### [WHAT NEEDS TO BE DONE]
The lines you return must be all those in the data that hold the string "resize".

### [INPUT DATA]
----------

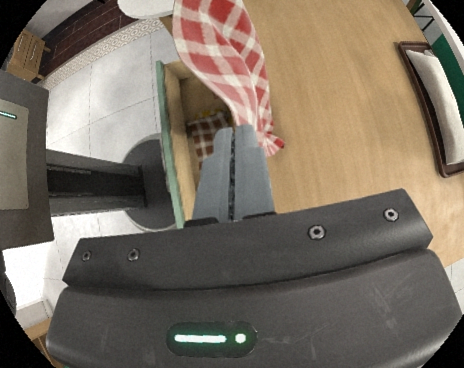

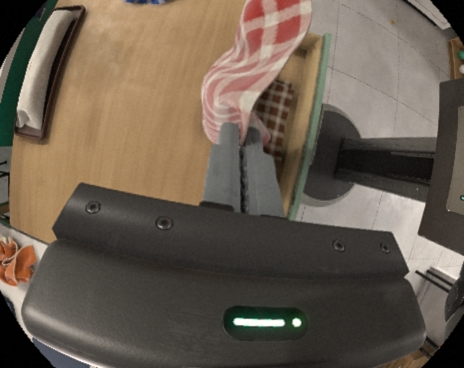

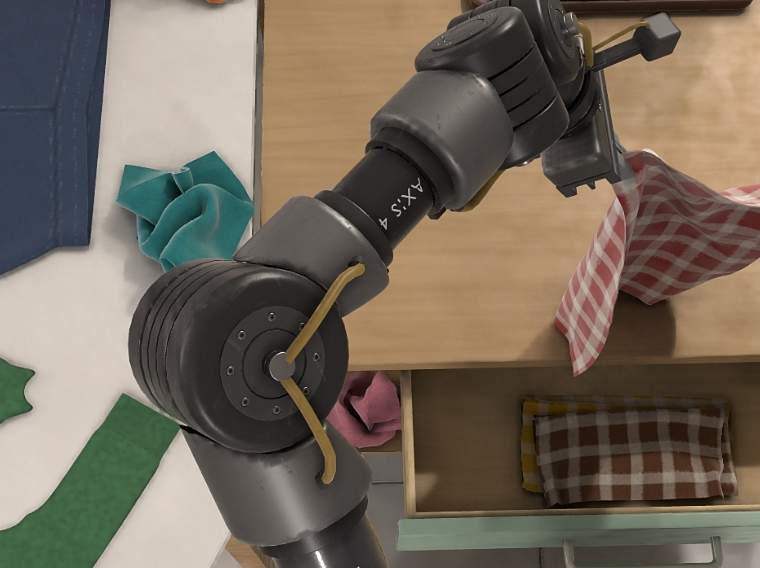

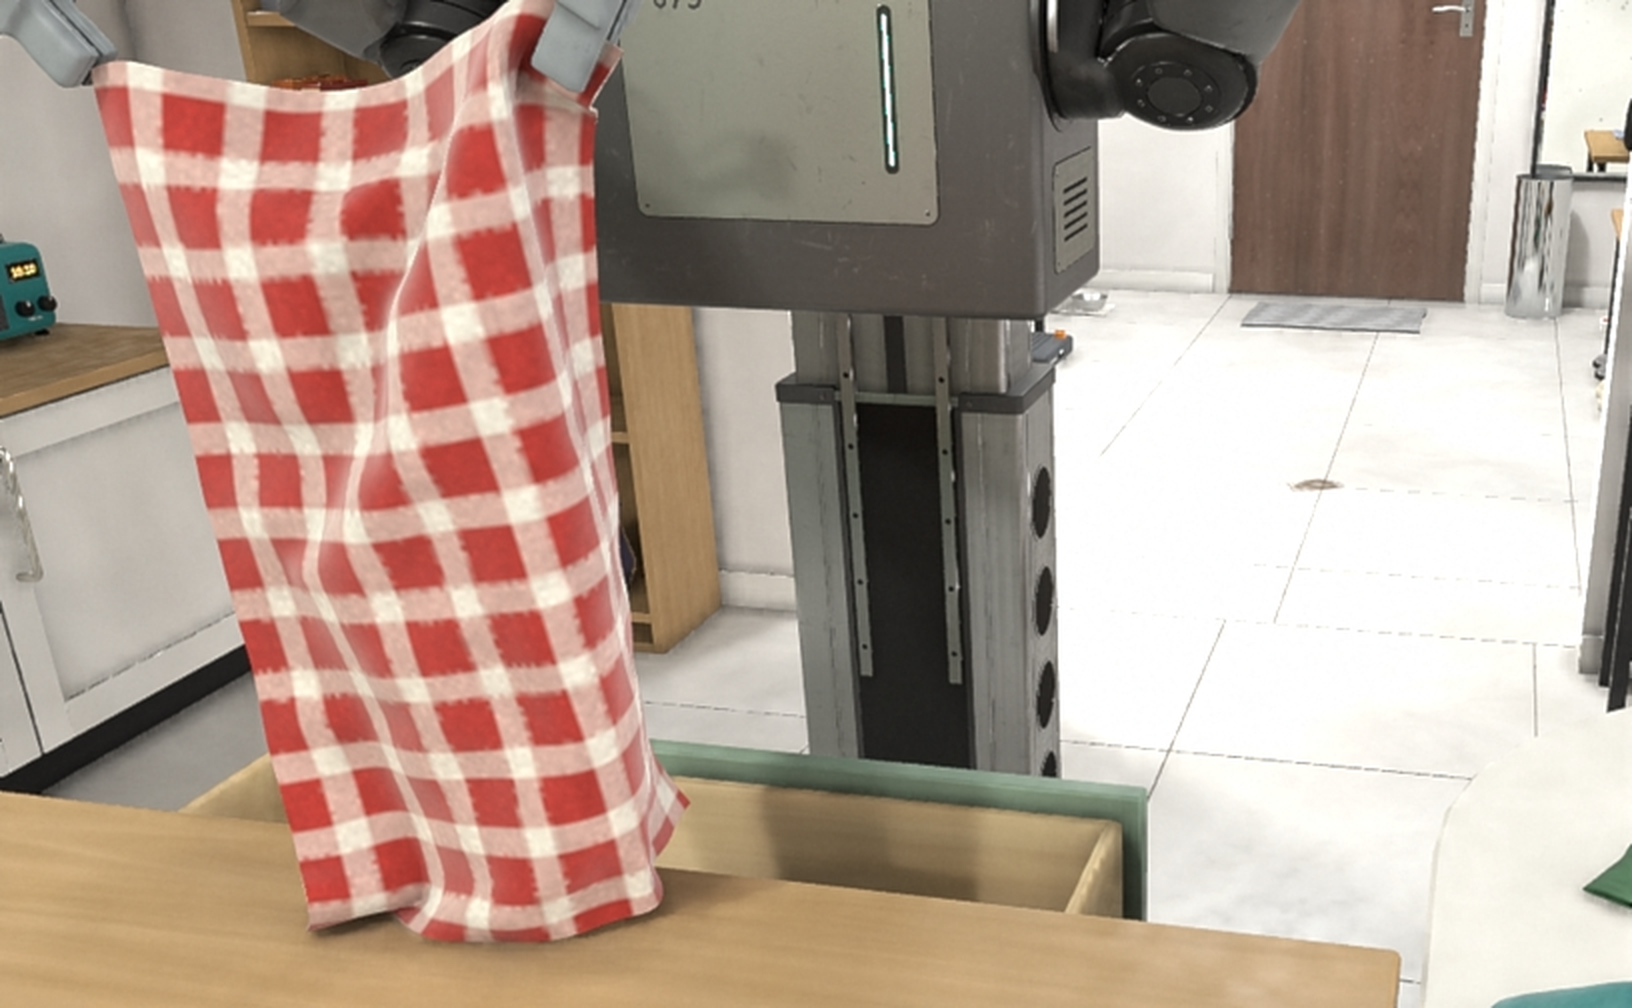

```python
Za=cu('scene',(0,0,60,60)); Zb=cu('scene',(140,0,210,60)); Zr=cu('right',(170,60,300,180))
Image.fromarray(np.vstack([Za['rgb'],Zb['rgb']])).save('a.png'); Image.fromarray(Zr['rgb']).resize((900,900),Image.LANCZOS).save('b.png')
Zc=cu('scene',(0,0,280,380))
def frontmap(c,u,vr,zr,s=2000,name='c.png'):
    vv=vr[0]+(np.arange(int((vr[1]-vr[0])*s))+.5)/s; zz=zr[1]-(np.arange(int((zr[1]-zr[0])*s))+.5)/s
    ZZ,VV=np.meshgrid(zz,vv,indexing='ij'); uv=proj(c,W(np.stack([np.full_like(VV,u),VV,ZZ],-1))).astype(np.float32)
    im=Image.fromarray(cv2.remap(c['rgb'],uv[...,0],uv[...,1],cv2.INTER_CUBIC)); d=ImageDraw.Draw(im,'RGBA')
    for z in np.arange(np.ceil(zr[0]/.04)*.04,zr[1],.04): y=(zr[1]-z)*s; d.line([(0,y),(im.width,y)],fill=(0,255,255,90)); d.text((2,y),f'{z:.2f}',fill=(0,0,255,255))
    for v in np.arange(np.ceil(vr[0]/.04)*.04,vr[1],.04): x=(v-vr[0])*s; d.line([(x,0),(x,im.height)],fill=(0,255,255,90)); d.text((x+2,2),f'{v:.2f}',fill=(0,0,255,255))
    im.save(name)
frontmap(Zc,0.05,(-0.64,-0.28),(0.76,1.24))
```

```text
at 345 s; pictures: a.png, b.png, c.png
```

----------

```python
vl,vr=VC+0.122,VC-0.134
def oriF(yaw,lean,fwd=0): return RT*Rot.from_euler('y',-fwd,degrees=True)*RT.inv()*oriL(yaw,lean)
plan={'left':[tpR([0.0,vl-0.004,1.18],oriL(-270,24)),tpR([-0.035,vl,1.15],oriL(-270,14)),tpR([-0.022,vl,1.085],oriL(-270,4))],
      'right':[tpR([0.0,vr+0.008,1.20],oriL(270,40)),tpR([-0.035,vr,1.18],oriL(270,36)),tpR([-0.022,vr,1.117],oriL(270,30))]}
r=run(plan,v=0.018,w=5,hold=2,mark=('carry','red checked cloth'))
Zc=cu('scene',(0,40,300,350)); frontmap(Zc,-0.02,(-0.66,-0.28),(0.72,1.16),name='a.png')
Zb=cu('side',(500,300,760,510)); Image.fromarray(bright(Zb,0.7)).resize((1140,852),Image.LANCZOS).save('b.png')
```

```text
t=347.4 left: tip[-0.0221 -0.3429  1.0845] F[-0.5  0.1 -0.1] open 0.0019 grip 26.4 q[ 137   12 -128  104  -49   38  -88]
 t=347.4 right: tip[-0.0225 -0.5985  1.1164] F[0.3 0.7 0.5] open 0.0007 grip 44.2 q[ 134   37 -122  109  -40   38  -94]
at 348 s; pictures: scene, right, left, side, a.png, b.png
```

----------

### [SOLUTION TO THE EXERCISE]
Image.fromarray(np.vstack([Za['rgb'],Zb['rgb']])).save('a.png'); Image.fromarray(Zr['rgb']).resize((900,900),Image.LANCZOS).save('b.png')
Zb=cu('side',(500,300,760,510)); Image.fromarray(bright(Zb,0.7)).resize((1140,852),Image.LANCZOS).save('b.png')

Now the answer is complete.